Книги

Черные дни в Авиньоне

22
18
20
22
24
26
28
30

— Хотел бы забыть… Слушай, а если он все-таки передумает и уедет?

— Кхм, господа, вы позволите пройти? Добрый день, господин Вайскопф.

— Добрый день, мэтр Шолиак.

Мимо них протиснулся немолодой мужчина в скромной котте до лодыжек, с темными вьющимися волосами и короткой курчавой бородкой. Подойдя к двери, ведущей в зал приемов, он решительно толкнул ее и вошел.

— Климент продолжает собирать мнения, — вполголоса заметил ангел.

— Это еще кто? — поинтересовался демон.

— Ги де Шолиак, личный врач папы. Светлая голова, золотые руки, душа бродяги — словом, он из тех, кто грешит исключительно из научного любопытства и редко умирает в своей постели. Его слово в ушах Климента способно перевесить и твое, и мое.

* * *

Ему довелось жить в эпоху, когда медицина черпала идеи из метафизики и астрологии, болезни тела лечились, главным образом, молитвой, кровопусканием и клизмой (последовательность процедур иногда менялась), а врачи, окончившие университеты в европейских столицах, полагали ниже своего достоинства браться за ланцет или нож: хирургия была уделом цирюльников. Считалось, что все, что может быть сказано о здоровье, уже сказала триада великих: Гиппократ, Гален и Авиценна. Искать какую-то новую истину означало прослыть самонадеянным выскочкой.

Ги де Шолиак бесконечно чтил труды знаменитых медиков прошлого. И все-таки посмел идти дальше.

Кроме трех крупнейших университетов того времени за его плечами было тридцать с лишним лет практики, когда он брался за лечение всего: от желудочных колик и переломов ног до зубной боли и катаракты. И никогда не брезговал кровавой работой цирюльников, став одним из первых европейских хирургов и заработав себе громкую и добрую славу почти чудотворца. Бродячая жизнь врача долго носила его по свету, пока не вынесла на одну из заметных вершин, сделав лейб-медиком римских пап в Авиньоне. И папа Климент, пригласивший Шолиака на эту должность, не раз похвалил себя за такой выбор: талантливый и знающий врач излечил его от головной боли и укрепил здоровье кардинала Гуго Роже — родного брата Климента.

Явившийся на вызов лейб-медик наметанным глазом отметил, что высокодуховный пациент сегодня бледнее обычного, но не торопился с вопросами. Почтительно поклонившись, он молча ждал изложения причины, по которой понадобились его услуги.

Климент пересказал ему единодушное решение городского врачебного сообщества.

— А что скажете вы, мэтр Шолиак?

— Оставить пределы города — в высшей степени разумный и дельный совет, ваше святейшество.

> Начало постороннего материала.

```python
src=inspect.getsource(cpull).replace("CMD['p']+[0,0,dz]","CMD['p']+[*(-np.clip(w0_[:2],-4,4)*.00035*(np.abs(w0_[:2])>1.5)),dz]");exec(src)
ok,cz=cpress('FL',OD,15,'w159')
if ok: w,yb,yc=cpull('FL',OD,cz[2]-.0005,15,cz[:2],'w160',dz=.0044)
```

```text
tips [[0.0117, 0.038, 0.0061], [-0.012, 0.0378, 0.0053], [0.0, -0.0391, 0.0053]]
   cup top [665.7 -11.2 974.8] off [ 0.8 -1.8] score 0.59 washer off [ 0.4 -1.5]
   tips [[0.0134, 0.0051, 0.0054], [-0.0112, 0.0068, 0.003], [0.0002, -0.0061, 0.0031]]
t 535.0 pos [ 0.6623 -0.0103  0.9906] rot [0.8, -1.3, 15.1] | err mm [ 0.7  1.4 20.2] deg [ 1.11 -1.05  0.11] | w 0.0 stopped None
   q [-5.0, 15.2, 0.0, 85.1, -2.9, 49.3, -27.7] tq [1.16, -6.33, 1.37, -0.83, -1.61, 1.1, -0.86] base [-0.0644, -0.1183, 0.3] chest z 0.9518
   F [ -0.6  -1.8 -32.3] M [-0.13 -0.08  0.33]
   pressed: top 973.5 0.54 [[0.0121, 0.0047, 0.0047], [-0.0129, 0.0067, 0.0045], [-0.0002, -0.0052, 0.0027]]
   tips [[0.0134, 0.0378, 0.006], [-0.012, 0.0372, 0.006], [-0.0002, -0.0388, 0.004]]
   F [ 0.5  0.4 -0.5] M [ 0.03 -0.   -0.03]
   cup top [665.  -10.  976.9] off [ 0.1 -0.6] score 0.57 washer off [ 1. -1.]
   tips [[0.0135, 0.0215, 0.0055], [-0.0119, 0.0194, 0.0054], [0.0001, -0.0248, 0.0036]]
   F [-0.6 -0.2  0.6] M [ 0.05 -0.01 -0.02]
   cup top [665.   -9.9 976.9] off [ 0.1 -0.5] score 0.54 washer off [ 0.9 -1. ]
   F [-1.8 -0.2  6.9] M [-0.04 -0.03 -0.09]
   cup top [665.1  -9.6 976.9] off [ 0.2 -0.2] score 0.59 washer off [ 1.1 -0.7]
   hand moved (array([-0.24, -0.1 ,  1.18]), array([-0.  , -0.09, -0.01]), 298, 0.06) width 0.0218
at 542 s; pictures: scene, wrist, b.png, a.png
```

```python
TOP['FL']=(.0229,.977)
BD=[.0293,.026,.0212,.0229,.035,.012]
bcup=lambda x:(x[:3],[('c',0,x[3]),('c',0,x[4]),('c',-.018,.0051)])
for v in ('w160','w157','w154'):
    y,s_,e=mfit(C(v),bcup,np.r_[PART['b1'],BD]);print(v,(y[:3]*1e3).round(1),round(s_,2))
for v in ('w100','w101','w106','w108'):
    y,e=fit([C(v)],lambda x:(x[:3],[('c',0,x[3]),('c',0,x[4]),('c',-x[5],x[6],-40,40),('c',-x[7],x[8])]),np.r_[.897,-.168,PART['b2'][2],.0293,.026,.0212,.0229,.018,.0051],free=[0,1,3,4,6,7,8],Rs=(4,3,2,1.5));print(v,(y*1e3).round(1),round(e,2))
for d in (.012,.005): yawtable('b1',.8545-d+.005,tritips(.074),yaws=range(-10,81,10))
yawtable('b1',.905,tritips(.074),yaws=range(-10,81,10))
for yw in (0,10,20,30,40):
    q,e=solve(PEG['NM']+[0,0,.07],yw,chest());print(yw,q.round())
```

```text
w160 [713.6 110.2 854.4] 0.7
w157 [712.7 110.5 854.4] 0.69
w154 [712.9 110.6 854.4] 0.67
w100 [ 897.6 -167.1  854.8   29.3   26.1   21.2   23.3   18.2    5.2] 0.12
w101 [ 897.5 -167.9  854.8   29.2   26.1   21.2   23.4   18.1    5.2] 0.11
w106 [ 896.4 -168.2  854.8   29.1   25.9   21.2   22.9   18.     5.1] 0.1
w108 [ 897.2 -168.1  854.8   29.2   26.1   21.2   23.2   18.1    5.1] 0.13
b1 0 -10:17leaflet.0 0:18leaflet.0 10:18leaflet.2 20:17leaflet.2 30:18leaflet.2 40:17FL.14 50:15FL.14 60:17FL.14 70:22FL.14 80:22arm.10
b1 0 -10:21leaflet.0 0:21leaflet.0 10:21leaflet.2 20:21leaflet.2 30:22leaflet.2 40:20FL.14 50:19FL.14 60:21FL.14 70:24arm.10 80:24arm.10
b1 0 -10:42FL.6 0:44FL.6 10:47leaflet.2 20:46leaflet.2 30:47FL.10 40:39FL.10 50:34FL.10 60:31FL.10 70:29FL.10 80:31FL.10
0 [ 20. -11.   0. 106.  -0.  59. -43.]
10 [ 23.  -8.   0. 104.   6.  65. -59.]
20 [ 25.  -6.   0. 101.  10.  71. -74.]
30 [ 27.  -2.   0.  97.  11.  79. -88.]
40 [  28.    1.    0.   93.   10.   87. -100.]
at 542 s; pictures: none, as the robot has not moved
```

— А вы сами готовы последовать ему?

— Желание жить, свойственное любому божьему созданию, призывает меня к бегству, долг велит остаться, а разум советует подчиниться ему.

— Достойный и остроумный ответ. Вот только поможет ли он, когда чума покажет всю свою силу… — Климент в задумчивости подошел к одному из полукруглых окон, выходивших на площадь, и остановился, глядя вниз, на полускрытую туманом площадь. — Вы заметили, что многолюдный и шумный Авиньон пустеет? Многие покинули его, не дожидаясь совета врачей. Что ж, никто не сочтет позором отступление перед лицом многочисленного и сильного врага. Но когда Господь насылает на нас испытания, он же в бесконечной милости своей дает силы и средства для их преодоления. Вот поэтому я хочу спросить у вас, мэтр, и ожидаю честного ответа: вы знаете, как справиться с «черной смертью»? Чем можно одолеть болезнь?

— Если подходящее средство и существует, мне оно неизвестно. Надеюсь, пока неизвестно, — быстро поправился Шолиак. — Тем не менее можно кое-что предпринять, чтобы не заразиться. Дворец достаточно просторен, ваше святейшество. Затворитесь в одном из покоев, оставьте только необходимых слуг. Чума любит путешествия и общество — лишите ее этих удовольствий. Настоятельно прошу вас распорядиться, чтобы все в городе последовали вашему примеру. Всеобщее затворничество не изгонит болезнь, но затруднит и замедлит ее распространение.

Несмотря на почтительные обороты, это было высказано тоном скорее приказа, чем просьбы. В ином месте и с иным властителем Шолиак рисковал бы получить резкую отповедь за попытку диктовать условия, но Авиньон был местом, где просвещенное слово имело вес, а знания давали их обладателям право на известную дерзость. Поэтому Климент с самым внимательным и серьезным видом выслушал этот совет и ответил, что непременно позаботится об этом.

— И пусть ваши покои постоянно окуриваются душистыми травами, — добавил врач. — Их аромат не даст распространиться гнилостному поветрию болезни.